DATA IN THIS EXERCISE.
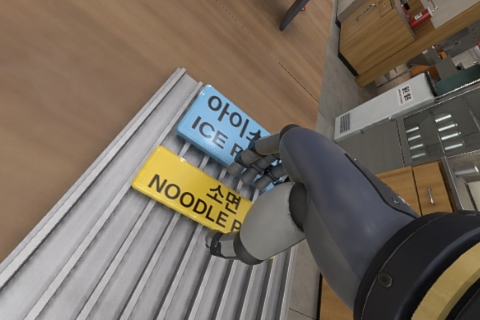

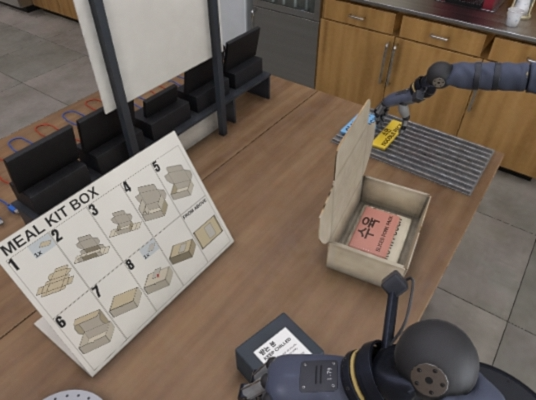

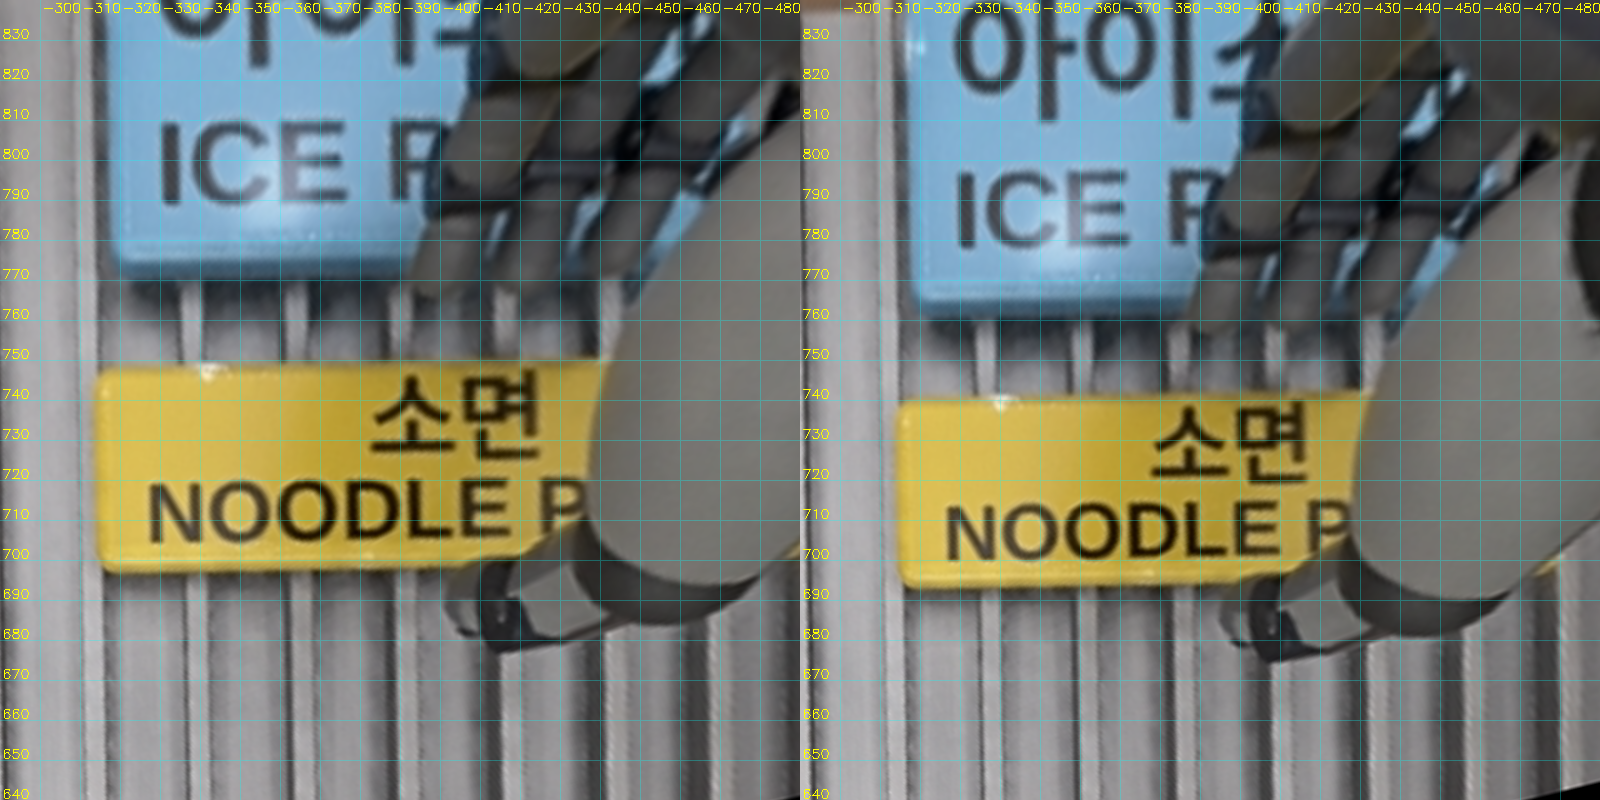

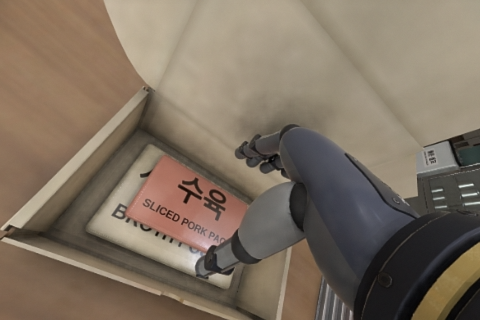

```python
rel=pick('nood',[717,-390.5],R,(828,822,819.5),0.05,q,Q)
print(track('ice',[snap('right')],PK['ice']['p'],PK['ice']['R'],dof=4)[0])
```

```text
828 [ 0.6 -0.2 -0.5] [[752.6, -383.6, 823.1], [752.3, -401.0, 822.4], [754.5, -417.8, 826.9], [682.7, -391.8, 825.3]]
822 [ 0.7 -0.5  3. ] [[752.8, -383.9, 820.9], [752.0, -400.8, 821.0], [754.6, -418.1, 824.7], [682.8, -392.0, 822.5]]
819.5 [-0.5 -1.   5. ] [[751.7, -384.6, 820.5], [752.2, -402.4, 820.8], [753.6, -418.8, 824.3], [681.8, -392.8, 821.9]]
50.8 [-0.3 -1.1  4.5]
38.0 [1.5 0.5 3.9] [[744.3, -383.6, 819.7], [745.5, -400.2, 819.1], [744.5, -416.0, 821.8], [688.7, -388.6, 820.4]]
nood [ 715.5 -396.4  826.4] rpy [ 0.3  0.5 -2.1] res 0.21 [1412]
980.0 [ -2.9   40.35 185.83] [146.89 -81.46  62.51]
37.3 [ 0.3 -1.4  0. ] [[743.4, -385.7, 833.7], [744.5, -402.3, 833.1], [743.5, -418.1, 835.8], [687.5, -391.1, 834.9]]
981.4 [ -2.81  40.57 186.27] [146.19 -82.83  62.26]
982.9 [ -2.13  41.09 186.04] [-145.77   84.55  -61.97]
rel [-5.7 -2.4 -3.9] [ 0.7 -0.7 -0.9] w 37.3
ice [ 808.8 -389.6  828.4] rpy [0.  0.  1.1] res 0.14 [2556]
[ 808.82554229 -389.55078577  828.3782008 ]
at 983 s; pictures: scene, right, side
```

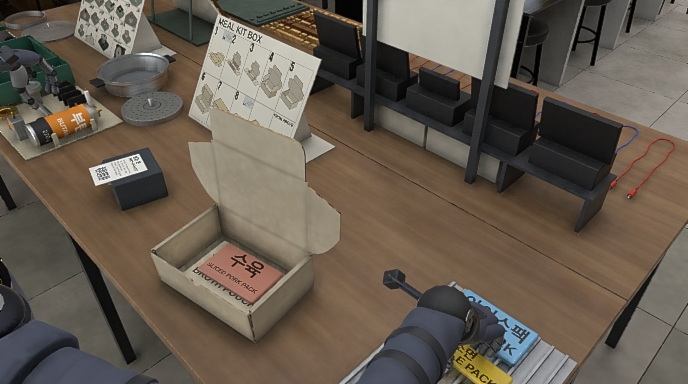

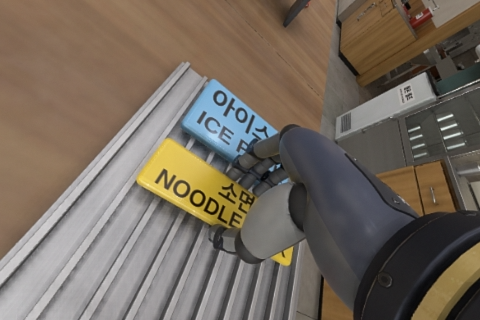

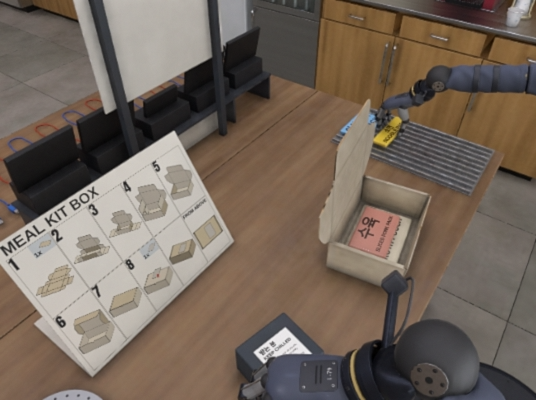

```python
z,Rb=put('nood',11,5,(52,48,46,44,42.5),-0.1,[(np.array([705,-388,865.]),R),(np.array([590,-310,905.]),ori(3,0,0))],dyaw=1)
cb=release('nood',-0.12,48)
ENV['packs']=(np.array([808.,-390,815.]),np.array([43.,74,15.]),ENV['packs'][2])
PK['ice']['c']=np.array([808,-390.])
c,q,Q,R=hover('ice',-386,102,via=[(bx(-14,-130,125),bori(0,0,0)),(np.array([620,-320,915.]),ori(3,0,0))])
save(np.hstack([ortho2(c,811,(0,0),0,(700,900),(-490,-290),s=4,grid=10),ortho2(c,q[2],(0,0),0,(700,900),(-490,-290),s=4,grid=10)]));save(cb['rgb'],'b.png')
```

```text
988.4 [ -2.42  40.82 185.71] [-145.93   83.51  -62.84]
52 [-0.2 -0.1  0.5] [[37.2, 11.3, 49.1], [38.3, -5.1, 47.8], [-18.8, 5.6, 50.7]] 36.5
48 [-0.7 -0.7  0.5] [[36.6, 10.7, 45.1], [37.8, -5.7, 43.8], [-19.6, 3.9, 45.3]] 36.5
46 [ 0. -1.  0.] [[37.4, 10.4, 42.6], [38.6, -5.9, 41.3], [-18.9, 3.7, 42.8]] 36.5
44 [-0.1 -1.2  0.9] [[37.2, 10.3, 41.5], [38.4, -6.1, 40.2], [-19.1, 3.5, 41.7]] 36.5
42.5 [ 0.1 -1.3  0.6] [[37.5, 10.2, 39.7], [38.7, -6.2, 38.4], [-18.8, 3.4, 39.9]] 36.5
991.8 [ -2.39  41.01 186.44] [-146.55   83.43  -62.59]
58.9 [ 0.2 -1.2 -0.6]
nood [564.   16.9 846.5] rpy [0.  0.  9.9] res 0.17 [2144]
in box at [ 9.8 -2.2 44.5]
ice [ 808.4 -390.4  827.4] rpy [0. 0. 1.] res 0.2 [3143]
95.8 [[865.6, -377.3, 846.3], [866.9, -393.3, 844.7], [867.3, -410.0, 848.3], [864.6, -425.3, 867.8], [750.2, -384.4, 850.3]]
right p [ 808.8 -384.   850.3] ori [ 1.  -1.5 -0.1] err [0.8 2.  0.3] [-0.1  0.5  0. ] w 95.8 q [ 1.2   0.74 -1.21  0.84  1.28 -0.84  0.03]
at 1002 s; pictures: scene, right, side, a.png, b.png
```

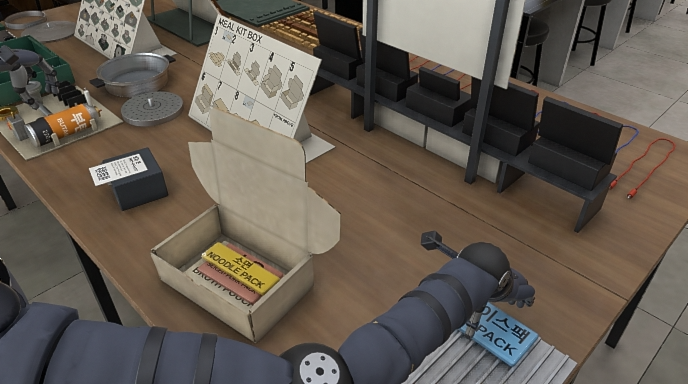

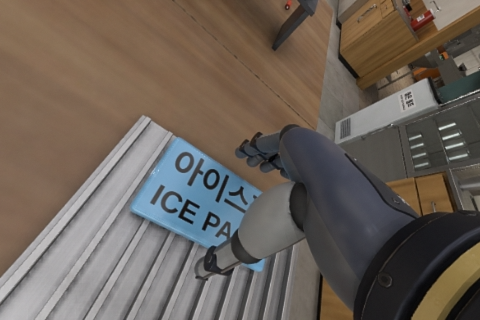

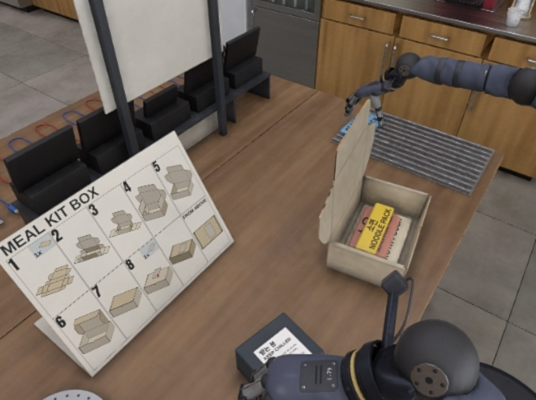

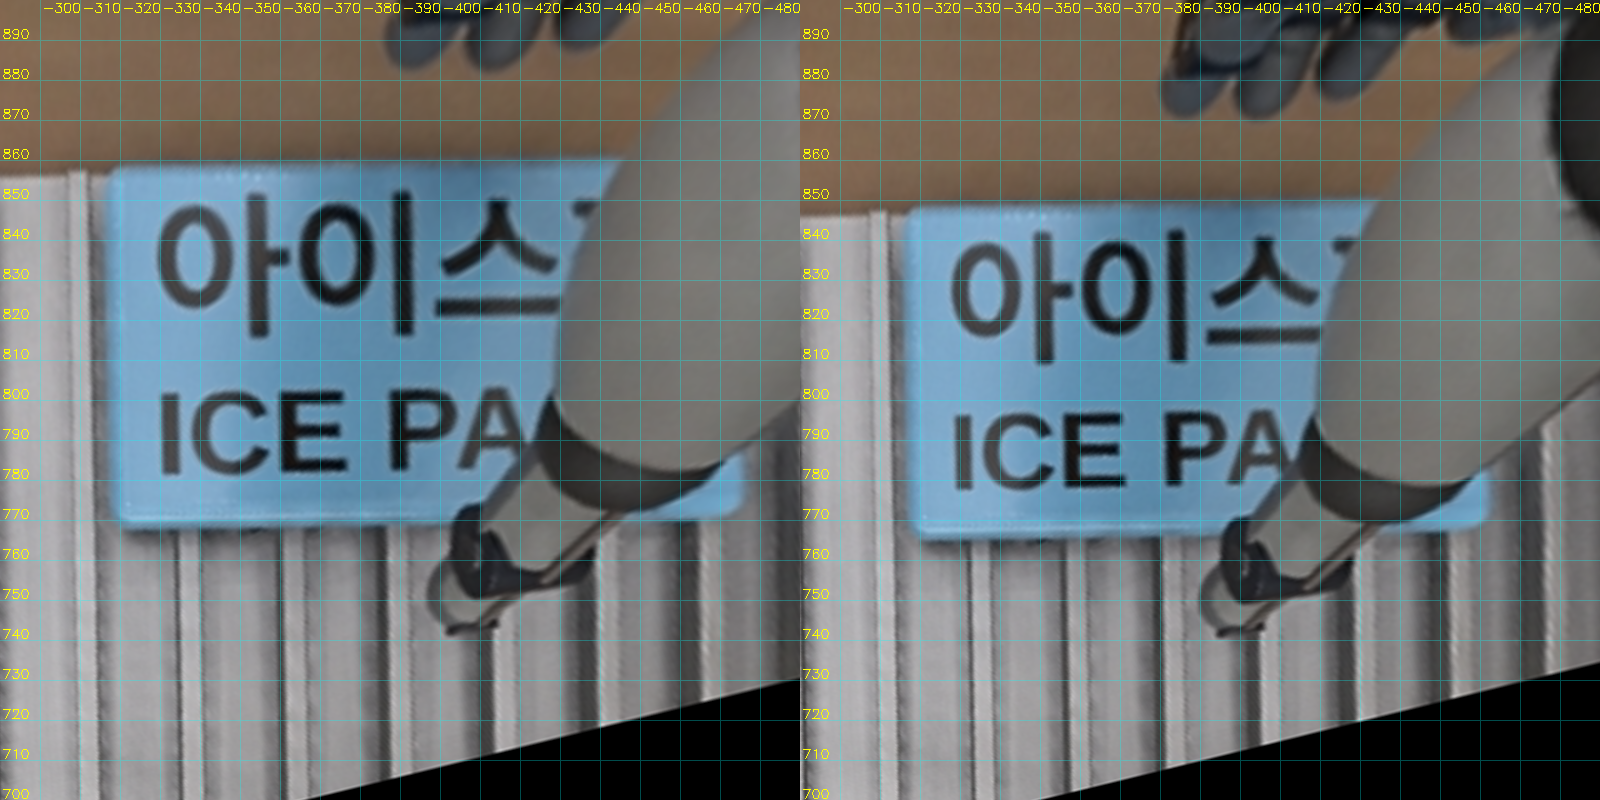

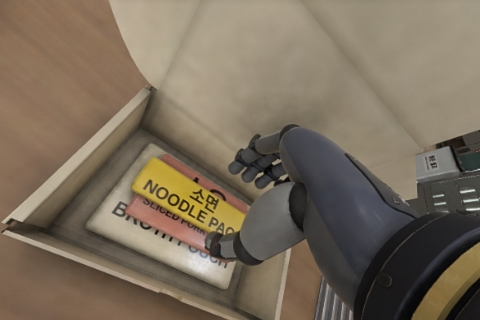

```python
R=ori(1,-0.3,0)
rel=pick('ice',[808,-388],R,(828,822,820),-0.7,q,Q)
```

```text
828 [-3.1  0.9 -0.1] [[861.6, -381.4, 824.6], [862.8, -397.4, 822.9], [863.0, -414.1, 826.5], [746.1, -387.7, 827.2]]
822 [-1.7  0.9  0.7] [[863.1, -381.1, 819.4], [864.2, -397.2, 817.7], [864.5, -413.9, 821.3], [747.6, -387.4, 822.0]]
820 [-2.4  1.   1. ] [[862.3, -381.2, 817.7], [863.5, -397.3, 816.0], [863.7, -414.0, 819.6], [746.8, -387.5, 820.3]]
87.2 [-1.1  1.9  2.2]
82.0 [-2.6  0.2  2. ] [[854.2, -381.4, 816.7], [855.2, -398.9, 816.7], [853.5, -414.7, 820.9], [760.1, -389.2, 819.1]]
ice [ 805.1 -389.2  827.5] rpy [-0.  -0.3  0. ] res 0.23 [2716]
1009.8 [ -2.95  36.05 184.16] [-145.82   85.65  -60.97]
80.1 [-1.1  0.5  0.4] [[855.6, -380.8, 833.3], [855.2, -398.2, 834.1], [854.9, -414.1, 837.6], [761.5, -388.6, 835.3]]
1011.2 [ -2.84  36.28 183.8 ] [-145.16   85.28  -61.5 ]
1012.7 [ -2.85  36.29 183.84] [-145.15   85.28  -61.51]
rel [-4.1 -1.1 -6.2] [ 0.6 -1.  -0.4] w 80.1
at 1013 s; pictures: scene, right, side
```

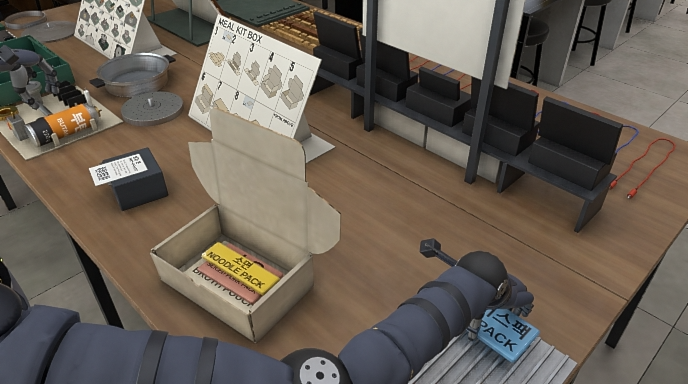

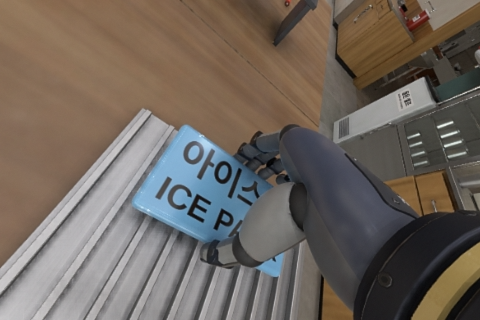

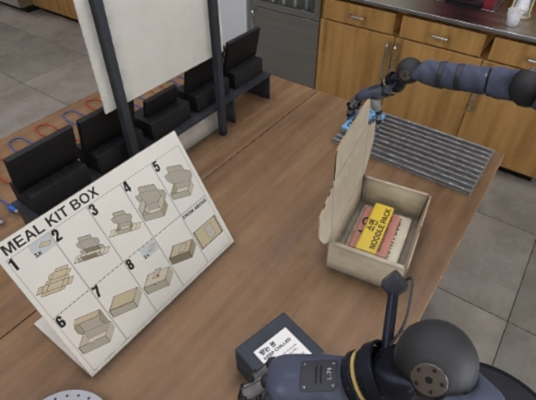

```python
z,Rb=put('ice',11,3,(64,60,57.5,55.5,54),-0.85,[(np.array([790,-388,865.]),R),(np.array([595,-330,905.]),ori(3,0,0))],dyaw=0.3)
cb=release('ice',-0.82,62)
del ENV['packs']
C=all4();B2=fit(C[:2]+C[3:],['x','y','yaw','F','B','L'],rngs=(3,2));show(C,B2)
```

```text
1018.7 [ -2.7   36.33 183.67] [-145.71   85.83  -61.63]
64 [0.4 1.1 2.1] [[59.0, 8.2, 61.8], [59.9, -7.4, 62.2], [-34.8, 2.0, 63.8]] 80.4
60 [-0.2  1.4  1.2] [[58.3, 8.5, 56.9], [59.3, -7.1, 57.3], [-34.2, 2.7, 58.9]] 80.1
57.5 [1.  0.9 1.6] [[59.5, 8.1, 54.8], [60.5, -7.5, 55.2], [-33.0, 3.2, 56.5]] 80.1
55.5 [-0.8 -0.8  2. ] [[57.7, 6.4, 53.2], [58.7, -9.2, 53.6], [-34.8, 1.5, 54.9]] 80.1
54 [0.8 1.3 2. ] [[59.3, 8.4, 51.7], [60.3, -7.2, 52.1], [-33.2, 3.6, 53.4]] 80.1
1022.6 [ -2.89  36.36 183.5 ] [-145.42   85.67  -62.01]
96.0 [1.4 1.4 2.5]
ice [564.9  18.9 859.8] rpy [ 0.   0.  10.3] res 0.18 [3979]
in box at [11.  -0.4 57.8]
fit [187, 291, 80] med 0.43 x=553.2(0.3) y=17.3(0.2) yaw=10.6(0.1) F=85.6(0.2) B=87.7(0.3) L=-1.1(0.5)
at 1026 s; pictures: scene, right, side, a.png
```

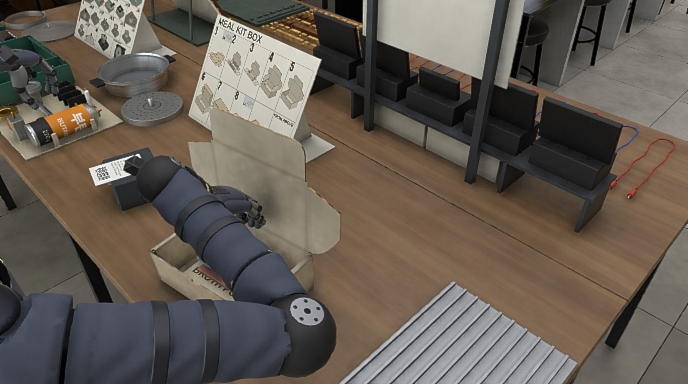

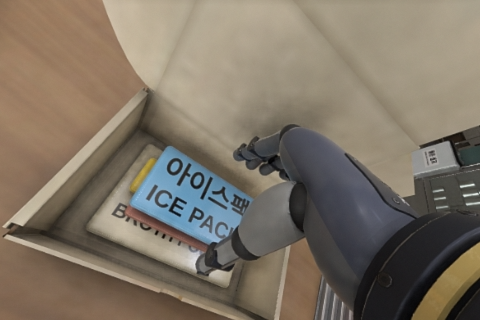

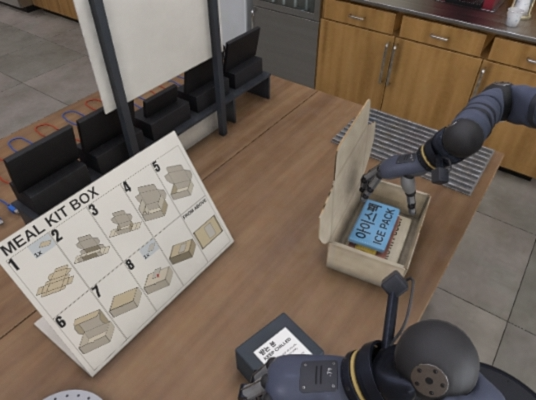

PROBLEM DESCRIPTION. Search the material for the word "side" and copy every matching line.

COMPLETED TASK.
at 983 s; pictures: scene, right, side
at 1002 s; pictures: scene, right, side, a.png, b.png
at 1013 s; pictures: scene, right, side
at 1026 s; pictures: scene, right, side, a.png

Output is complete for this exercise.